Heinrich Hofmannm  often referred to as “this mightily striving artistic talent whose works are (were)  sought after by the best publishers” unfortunately   his wonderful  works   went into slumber  after he died in 1902 and are waiting  in publishing houses and archives for people to discover them once again.  This sextet for flute , string quartet and double bass that we hope to perform in  2021 is really a wonderful composition that should get performed far more than it does.

Carl Amand Mangold

 

In our video the Charles River Sinfonietta made on September 22, 2020 to be put on Cable TV in many towns we’d gotten grants and support to give concerts this year, the first piece on the program was a septet by Carl Amand Mangold written in 1855. It appears that previous to our video this piece didn’t seem to have been recorded anywhere and was only recently published for the first time in 2008.

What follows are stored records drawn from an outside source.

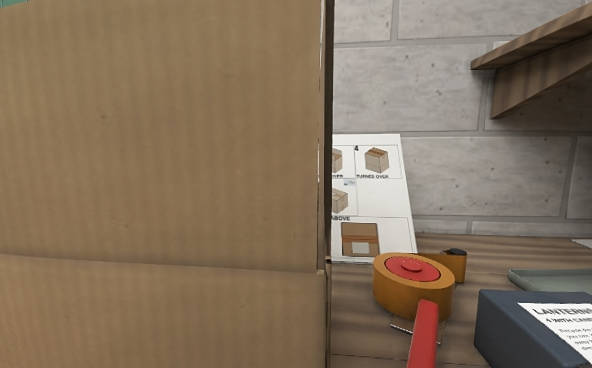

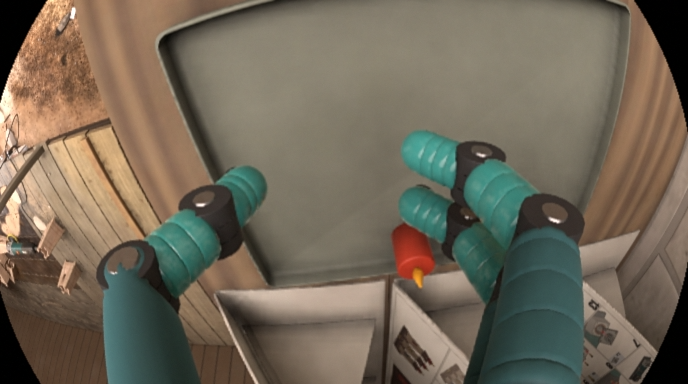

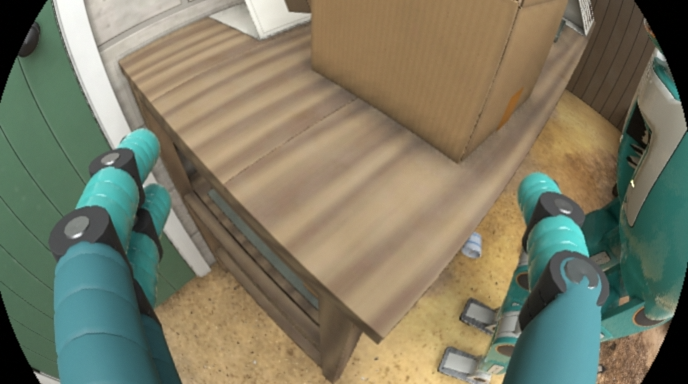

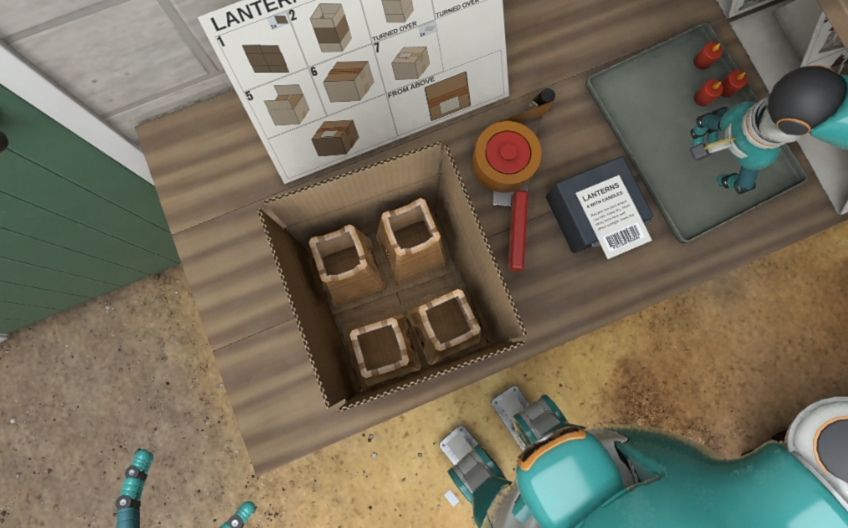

Carl Amand Mangold was born October 8 1813 at Darmstadt into a very musical family where his father , George Mangold(1767-1835) was director of the music for the court and his brother Wilhelm Mangold(1796-1878) was the local conductor and his sister Charlotte Mangold(1794-1870) was also involved. Carl was an unpaid member of the court orchestra starting at a pretty young age, and appeared as a singer as well.

 

 

With financial help from the grand duke, Carl studied violin, composition and singing from 1836-1839 in Paris where he made good friends with Hector Berlioz, Giacoma Meyenbeer, Franz Liszt and Clara Wieck. After those three years he returned to Darmstadt and was very busy directing several orchestras and choruses, teaching at the local highs school and upper secondary school , and composing. His compositions were very numerous including 6 operas, 3 oratorios, 5 concert dramas, cantatas with and without orchestra, arias and scenes, several hundred lieder, 8 symphonies, 2 violin concertos piano works, and chamber music. Most of his compositions remain unpublished and the manuscripts wait for their musical reanimation.

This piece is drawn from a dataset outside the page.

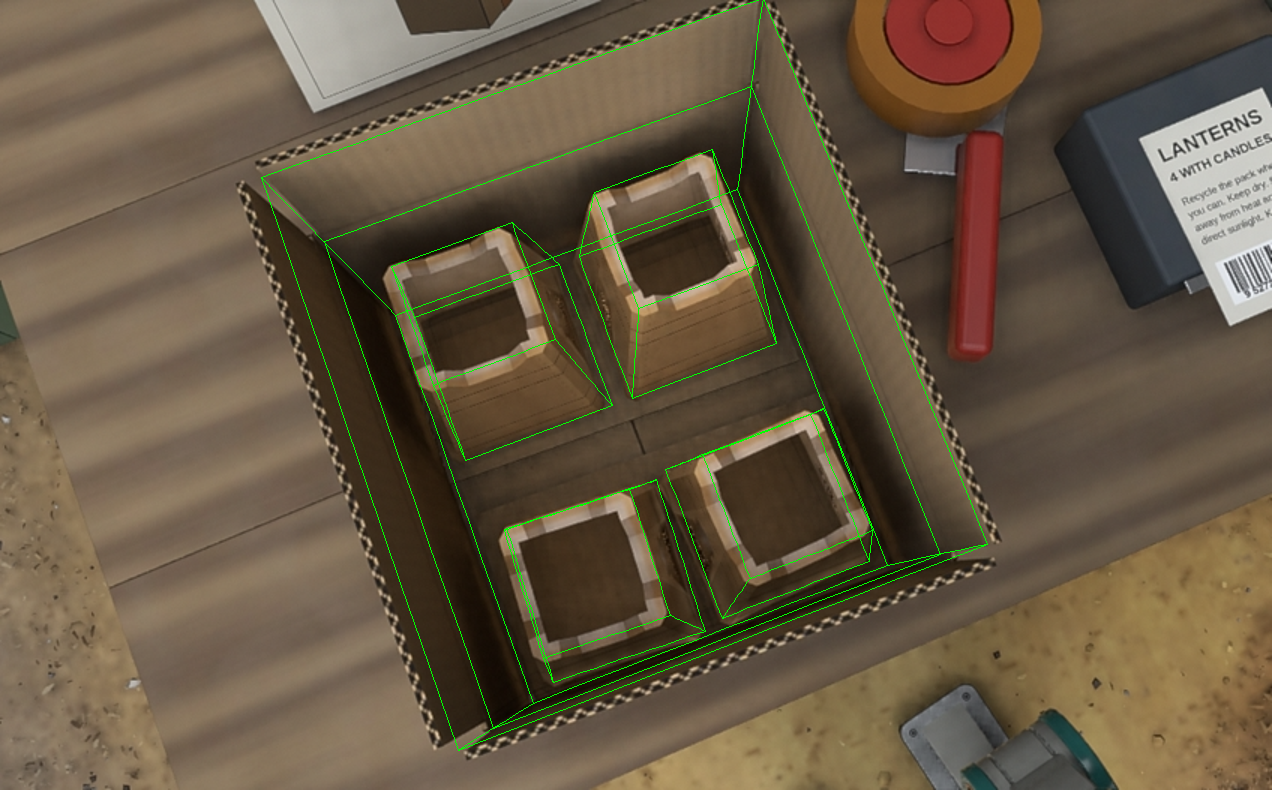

This septet he composed in 1855 because of two paintings that were temporarily exhibited in the music hall of the grand ducal castle from February 18th till March 10th in 1844 in Darmstadt, which had been commissioned by the Belgian government and which led to a fierce discussion among the top politicians about to what extent the portrayal of historical paintings expressing political opinions should be allowed.

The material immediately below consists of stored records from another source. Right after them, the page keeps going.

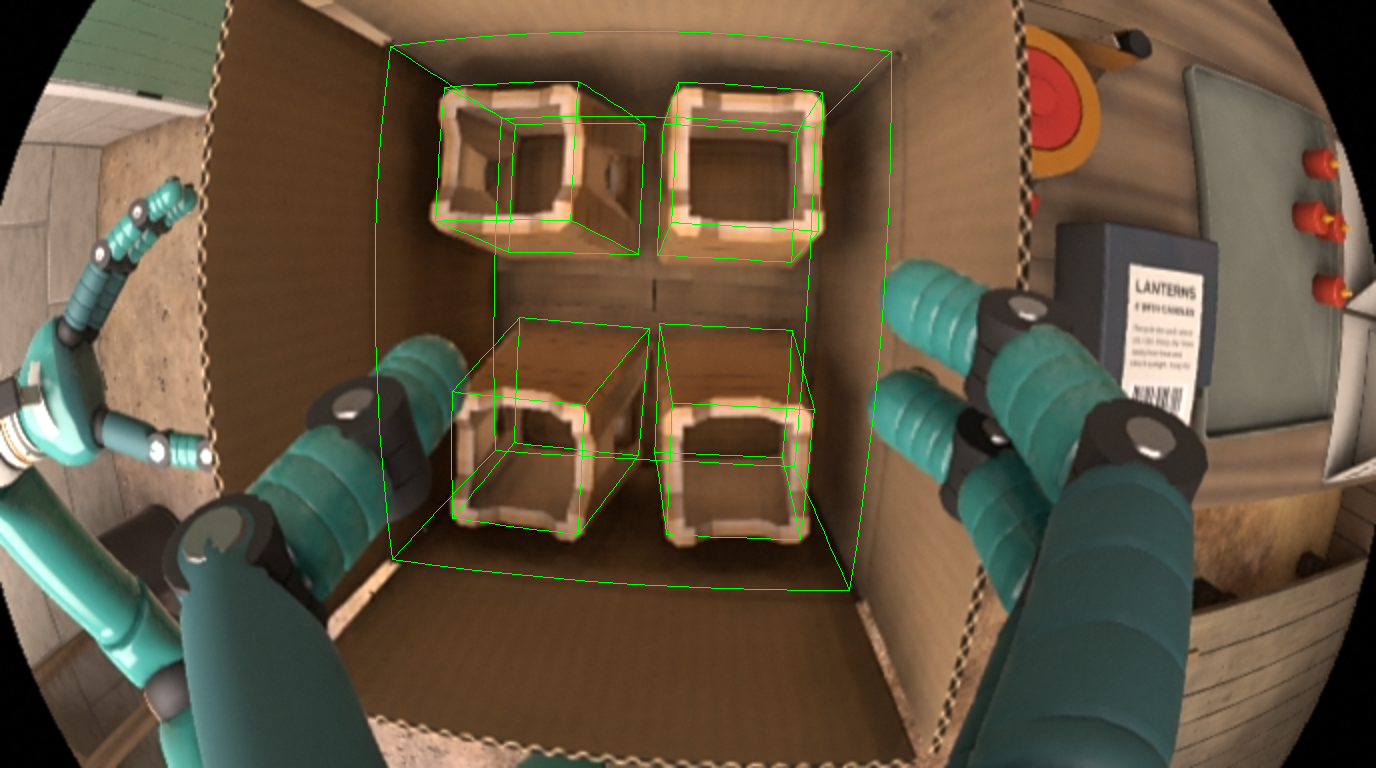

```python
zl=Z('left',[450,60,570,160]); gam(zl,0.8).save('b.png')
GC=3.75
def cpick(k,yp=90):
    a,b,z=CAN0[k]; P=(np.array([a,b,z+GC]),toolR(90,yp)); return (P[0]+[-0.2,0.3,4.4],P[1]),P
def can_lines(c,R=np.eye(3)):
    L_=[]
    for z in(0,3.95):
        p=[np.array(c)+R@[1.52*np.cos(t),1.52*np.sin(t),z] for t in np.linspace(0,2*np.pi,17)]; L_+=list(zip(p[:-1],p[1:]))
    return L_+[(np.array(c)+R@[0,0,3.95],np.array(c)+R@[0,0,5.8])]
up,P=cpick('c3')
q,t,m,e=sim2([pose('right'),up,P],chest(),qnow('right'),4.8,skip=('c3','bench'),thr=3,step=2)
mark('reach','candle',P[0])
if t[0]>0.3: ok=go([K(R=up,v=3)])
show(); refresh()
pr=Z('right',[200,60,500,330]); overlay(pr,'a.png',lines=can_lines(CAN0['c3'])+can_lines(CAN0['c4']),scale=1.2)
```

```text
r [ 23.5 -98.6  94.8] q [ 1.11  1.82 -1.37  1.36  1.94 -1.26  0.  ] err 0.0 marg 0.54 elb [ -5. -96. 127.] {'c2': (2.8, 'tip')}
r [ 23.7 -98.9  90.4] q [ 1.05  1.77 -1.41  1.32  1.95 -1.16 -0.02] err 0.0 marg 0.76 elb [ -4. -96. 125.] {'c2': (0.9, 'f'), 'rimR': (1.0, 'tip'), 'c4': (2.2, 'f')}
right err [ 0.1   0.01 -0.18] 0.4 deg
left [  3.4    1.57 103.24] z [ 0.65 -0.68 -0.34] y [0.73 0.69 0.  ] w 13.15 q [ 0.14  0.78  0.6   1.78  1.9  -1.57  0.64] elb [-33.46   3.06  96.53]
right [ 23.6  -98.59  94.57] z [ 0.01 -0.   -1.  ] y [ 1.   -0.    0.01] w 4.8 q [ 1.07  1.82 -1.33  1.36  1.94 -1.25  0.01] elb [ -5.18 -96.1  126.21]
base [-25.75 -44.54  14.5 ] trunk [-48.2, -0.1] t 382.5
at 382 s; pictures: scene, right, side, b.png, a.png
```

The two pictures were “The resignation of the emperor Karl V in favor of his son Philipp II at Brussels the 23rd of October 1555” and “The signing of the Flemish nobility’s compromise on 16th February 1566” These occasions were both important events that led to national independence, for prior to this the Netherlands were part of the Spanish kingdom, reined by a governor..

Each of the 4 movements of this septet represent things having to do with the Dutch getting their independence. In the first movement it is supposed to represent the Spanish and the Dutch. In the Andante , the 2nd movement, this represents Goethe’s Egmond and Klarchen, an episode. In the Scherzo this represents when the Count of the Flemish nobility and his people handed over a petition to the Spanish governess Margarethe of Parma. At this time the Flemish were considered “gueux’ or beggars. During a feast the word “Geusen” was assigned to all those people associated with the revolutions, Then the fourth movement quotes a chorale “Who leaves everything to God and always hopes for him that one GOD will miraculously save in all affliction and grief”

This piece clearly shows how Carl Amand Mangold was a musician with many political concerns. In this piece he portrayed how music could be connected to other art works like these paintings.

Carl Amand Mangold composed many pieces for several more decades before he finally passed away on August 4 1889. Hopefully more of his beautiful works will be pulled from their manuscripts and published, but he sure had lots of competition with the big composers of the time like Johannes Brahms and Richard Wagner.